Dijo Zhou Zhi, mirando al Ministro Li.
El Ministro Li guardó silencio un momento antes de decir: —Síganme.
El Ministro Li caminaba delante mientras Zhou Zhi y Su Xiaolu lo seguían.
Su Xiaolu se quedó dos pasos atrás y le preguntó a Zhou Zhi: —¿Estás bien?
Después de haber caminado tanto hoy, puede que las piernas de Zhou Zhi no pudieran sostenerlo.
Su Xiaolu preguntó. Zhou Zhi sonrió y dijo en voz baja: —Estoy bien. Vamos.
Zhou Zhi caminaba muy despacio. Nadie sabía que, bajo la máscara, sus labios estaban completamente blancos y sus piernas, entumecidas por el dolor.
Siguieron al Ministro Li hasta la habitación contigua. El Ministro Li empujó la puerta para abrirla y los invitó a pasar.
Había una fragancia tenue y elegante. En la habitación se percibía un ligero olor a incienso.
Sin esperar a que Zhou Zhi preguntara, el Ministro Li dijo: —A mi esposa le gustaba mucho este incienso cuando vivía. Sigo encendiéndolo todos los días. Creo que a ella también le debe de gustar.
Zhou Zhi dijo con calma: —Es raro encontrar a alguien tan enamorado. En este mundo hay muchos hombres con mujeres a diestra y siniestra. Son muy pocos los que se entregan a una sola persona.
Su Xiaolu frunció el ceño. Se frotó la nariz, aún incómoda por la caótica mezcla de olores. Empezó a inspeccionar la habitación.
Esa caótica mezcla olía a peste, a incienso… y a un levísimo hedor a cadáver.
Su Xiaolu lo examinó todo con cuidado. Tenía la sensación de que el origen de la peste podía estar aquí, pero no había nada especial en aquella habitación contigua.
El suelo estaba muy limpio. Las mesas, las sillas y los armarios estaban muy limpios. Los jarrones y los biombos también estaban impolutos.
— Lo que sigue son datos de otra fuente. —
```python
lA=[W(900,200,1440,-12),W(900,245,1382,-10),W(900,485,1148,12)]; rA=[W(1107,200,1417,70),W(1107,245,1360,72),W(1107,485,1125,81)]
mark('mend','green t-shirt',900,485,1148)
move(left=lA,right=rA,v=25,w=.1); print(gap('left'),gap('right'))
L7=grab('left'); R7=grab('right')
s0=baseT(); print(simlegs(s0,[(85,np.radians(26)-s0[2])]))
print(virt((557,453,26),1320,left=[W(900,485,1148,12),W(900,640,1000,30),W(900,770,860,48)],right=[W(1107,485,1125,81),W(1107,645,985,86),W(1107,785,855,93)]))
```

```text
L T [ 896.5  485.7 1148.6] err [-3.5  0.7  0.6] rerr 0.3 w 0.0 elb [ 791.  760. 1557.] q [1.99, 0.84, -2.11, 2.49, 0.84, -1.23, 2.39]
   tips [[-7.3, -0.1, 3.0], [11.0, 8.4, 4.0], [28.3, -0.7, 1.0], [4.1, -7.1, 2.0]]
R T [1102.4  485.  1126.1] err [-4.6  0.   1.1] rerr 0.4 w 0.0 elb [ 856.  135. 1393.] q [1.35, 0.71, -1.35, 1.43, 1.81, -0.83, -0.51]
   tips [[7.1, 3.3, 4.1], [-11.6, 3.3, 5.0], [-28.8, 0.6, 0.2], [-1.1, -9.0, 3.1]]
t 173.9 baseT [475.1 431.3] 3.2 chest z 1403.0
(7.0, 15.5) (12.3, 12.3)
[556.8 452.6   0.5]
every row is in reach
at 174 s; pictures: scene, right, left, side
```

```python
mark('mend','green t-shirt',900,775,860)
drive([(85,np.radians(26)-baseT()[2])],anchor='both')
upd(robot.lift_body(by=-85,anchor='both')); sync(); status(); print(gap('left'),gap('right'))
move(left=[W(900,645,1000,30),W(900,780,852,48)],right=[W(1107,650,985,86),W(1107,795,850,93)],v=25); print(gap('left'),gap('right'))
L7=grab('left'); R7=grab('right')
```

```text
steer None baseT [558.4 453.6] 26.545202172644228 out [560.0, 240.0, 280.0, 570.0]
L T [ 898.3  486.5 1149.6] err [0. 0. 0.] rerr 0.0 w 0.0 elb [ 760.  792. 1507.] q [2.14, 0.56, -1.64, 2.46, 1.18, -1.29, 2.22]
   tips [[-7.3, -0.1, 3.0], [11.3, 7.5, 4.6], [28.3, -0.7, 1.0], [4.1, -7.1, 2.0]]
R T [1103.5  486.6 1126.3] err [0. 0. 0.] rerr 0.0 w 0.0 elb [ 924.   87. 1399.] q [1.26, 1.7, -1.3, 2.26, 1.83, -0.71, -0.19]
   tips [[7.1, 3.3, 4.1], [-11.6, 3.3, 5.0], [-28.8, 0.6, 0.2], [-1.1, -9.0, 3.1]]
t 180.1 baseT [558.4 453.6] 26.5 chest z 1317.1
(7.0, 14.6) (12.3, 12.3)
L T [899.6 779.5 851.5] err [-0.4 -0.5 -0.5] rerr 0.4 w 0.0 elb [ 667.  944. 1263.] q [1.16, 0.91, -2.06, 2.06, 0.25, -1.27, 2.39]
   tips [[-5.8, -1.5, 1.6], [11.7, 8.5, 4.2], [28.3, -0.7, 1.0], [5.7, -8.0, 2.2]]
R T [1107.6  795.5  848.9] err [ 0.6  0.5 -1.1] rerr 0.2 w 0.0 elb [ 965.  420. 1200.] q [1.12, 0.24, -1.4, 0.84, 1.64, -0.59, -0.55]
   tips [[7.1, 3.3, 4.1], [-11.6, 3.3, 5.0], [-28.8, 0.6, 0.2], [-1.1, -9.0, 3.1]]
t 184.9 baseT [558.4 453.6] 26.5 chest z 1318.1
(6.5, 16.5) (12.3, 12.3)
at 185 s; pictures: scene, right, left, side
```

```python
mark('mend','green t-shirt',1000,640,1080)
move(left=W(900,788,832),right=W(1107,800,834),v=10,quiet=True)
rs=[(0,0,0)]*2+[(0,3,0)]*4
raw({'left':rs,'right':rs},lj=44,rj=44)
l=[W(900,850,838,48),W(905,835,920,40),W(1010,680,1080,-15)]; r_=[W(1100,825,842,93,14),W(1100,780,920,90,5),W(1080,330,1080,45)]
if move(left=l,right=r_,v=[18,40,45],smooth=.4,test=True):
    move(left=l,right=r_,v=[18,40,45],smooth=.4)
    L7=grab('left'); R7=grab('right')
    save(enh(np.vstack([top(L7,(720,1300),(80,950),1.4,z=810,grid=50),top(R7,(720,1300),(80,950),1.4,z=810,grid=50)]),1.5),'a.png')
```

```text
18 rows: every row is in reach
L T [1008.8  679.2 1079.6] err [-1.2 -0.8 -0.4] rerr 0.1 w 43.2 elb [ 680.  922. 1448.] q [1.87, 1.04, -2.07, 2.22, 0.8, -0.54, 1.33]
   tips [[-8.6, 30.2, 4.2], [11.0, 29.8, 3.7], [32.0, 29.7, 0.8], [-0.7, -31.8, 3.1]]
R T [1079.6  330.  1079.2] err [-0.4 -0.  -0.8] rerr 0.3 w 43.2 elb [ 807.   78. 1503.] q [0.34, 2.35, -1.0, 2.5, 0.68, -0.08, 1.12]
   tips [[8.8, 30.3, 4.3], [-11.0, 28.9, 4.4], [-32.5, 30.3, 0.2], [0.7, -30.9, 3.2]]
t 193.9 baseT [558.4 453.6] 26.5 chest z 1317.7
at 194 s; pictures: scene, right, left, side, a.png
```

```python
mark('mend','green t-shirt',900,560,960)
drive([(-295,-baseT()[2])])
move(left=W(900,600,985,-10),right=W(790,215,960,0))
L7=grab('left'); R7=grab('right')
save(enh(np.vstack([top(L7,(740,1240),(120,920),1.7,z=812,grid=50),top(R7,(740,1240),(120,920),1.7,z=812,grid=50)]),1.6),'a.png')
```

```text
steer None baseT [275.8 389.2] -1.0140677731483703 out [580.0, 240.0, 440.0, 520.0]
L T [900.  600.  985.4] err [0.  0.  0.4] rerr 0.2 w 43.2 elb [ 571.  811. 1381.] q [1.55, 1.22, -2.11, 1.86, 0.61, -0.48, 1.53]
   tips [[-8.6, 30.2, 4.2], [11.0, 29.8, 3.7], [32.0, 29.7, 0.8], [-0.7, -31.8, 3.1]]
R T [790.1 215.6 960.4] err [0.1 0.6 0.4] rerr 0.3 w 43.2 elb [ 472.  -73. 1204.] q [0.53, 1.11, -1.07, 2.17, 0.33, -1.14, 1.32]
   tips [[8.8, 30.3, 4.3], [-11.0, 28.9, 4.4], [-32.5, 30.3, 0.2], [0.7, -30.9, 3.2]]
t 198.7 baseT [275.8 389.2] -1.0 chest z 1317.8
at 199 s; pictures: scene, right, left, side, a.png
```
El incienso estaba junto a la cama y su fragancia no era intensa.
Las cortinas de la cama estaban recogidas a ambos lados y la ropa de cama del centro estaba pulcramente doblada.
Su Xiaolu no tenía intención de marcharse, así que Zhou Zhi no dijo nada y se limitó a mirar a su alrededor.
El Ministro Li mantenía la vista baja y no establecía contacto visual con Su Xiaolu y Zhou Zhi. Si le preguntaban algo, respondía. Si no, permanecía en silencio.
Su Xiaolu y Zhou Zhi permanecieron en la habitación. Tras inspeccionar durante un buen rato, el Ministro Li preguntó: —También están la cocina y dos cobertizos.
Su Xiaolu frunció el ceño. De verdad que no podía encontrar nada anormal, pero podía percibir que el olor de allí era extraño y que toda clase de aromas la estaban asaltando. Ya empezaba a sentir la nariz un poco molesta.
La cocina era el lugar donde se cocinaba. Estaría bien ir a echar un vistazo. Su Xiaolu asintió hacia Zhou Zhi.
Zhou Zhi salió y dijo con calma: —Entonces, vayamos primero a echar un vistazo a la cocina.
El Ministro Li los siguió. Al salir, Zhou Zhi miró hacia atrás. Su Xiaolu también se giró para mirar, con curiosidad.
El Ministro Li no se percató de ello y cerró la puerta con mucha delicadeza. Su mirada era apacible.
Su Xiaolu miró a Zhou Zhi. Ambos intercambiaron una mirada y no dijeron nada, pero los dos sabían que había algo anormal en esa habitación contigua.
Fingieron que no pasaba nada y siguieron hacia la cocina.
En la cocina no había nada especial. Solo una simple olla y un fogón. Los cuencos y los palillos estaban colocados ordenadamente.
Tras la inspección, el Ministro Li cerró la puerta. Soltó un suspiro de alivio y se dispuso a despedir a Su Xiaolu y a su acompañante.
Al pasar por la habitación contigua, Zhou Zhi se detuvo en seco. —Echemos otro vistazo a esta habitación.
El Ministro Li hizo una pausa por un instante antes de abrir la puerta.
Ante el poder imperial, naturalmente no podía resistirse.
En cuanto abrió la puerta, una tenue fragancia se escapó. Con la puerta cerrada, era imposible olerla.
Zhou Zhi alargó la mano y palpó la puerta. —Ministro Li, esta puerta no está nada mal.
El Ministro Li bajó la cabeza y se inclinó ligeramente, sin decir nada.
Su Xiaolu entró detrás de Zhou Zhi y empezó a inspeccionar con cuidado. Tenía que haber algo raro en esa habitación, pero aún no lo había encontrado.
La habitación contigua no era grande. Solo había dos armarios, una mesa, un tocador y una cama. ¿De dónde provenía ese leve hedor a cadáver?